Niemand weiß besser, wie wichtig hochwertige Eckbälle sind, als Arsenal, das in den letzten beiden Saisons zwölfmal davon traf. Und doch schienen die Gunners in einer verheerenden ersten Halbzeit machtlos, zwei davon prallten gegen David Rayas Pfosten. Pedro Porro lenkte den Ball zunächst über die große Herde am Vorderpfosten, der Ball prallte knapp außerhalb der Torlinie ab und prallte gegen den Pfosten. Auf der anderen Seite lenkte Mohamed Kudus einen Ball mit solcher Wucht, dass er vom Pfosten zurückflog, nur um von Richarlison abgelenkt zu werden.
Raya wirkte völlig verunsichert, als er die Ben-White-Behandlung erdulden musste. Die Spurs zogen dem Arsenal-Torhüter ein weißes Trikot an und testeten sein Selbstvertrauen bei gefährlich auf ihn zufliegenden Bällen. Könnte die Zitterpartie nach diesen Eckbällen den schlampigen Pass des Spaniers ins zentrale Mittelfeld kurz vor der Halbzeit erklären? Myles Lewis-Skelly wurde von Richarlison bestohlen, bevor Pape Matar Sarr aus der Distanz das einzige Tor des Spiels erzielte. In einem Premier-League-Spiel wäre das Warten auf die Bestätigung dieses Tors sicherlich mühsam gewesen, da Richarlisons Foul aus jedem möglichen Blickwinkel auf Hinweise auf ein Foul untersucht wurde. Stattdessen hatten die Spurs-Spieler Grund zum Jubeln.

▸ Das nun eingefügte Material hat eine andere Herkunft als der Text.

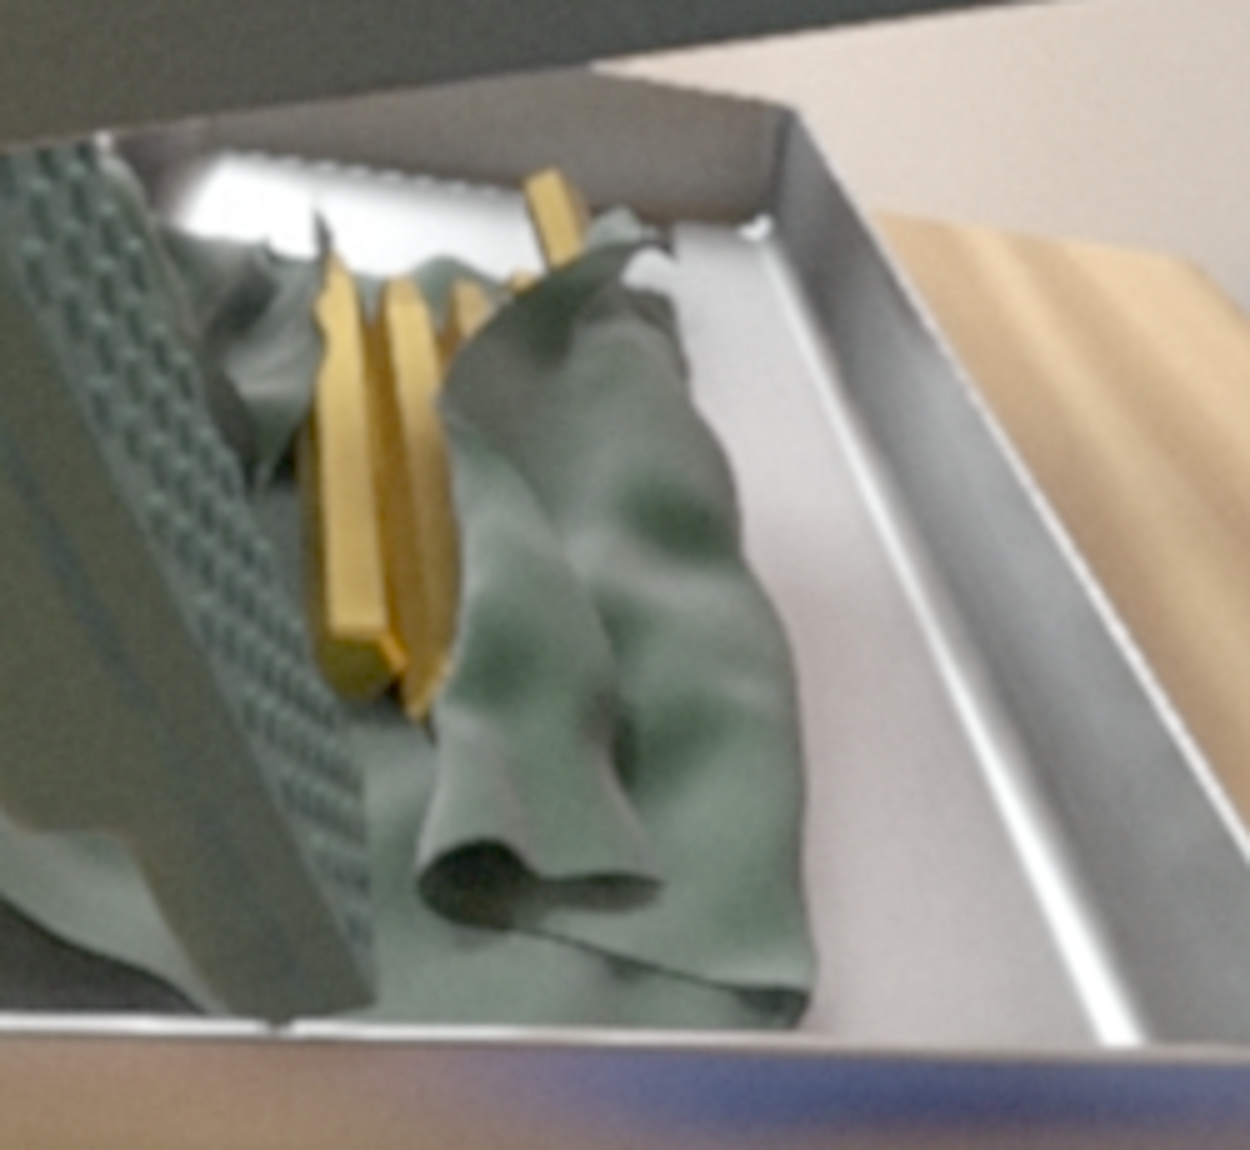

Was Arsenal betrifft, gibt es bei den eigenen Standardsituationen wahrscheinlich nicht allzu viel Grund zur Sorge, auch wenn 13 Eckbälle nicht zu großer Belastung des Spurs-Tors führten. Zum einen müssen sie auf den besten Standardspieler der Welt, Gabriel Magalhaes, verzichten, der sich von einer Verletzung erholt, die zu Beginn der Saisonvorbereitung auftrat. 40 % der xG und 43 % der Tore, die Arsenal in der Premier League nach Standardsituationen zuließ, fielen, nachdem sich der große Brasilianer einen Oberschenkelriss zugezogen hatte. Zum Saisonauftakt bei Manchester United sollte er wieder fit sein. Und so viele Fragen es auch über ein mögliches Foul von Richarlison beim Tottenham-Tor gab, hätte der VAR in einem richtigen Spiel sicherlich lange und genau geprüft, inwieweit Raya behindert wurde, wenn eine dieser Eckbälle zu Toren geführt hätte.
Für Tottenham ist dies dennoch ein Zeichen für eine deutliche Verbesserung. Eine Mannschaft, die zwei Jahre lang aufgrund mangelnder Kontrolle über Standardsituationen billige Tore kassierte, hat nun einen der besten Spieler der Branche verpflichtet, der diese ausnutzen kann. Das zeigt sich bereits.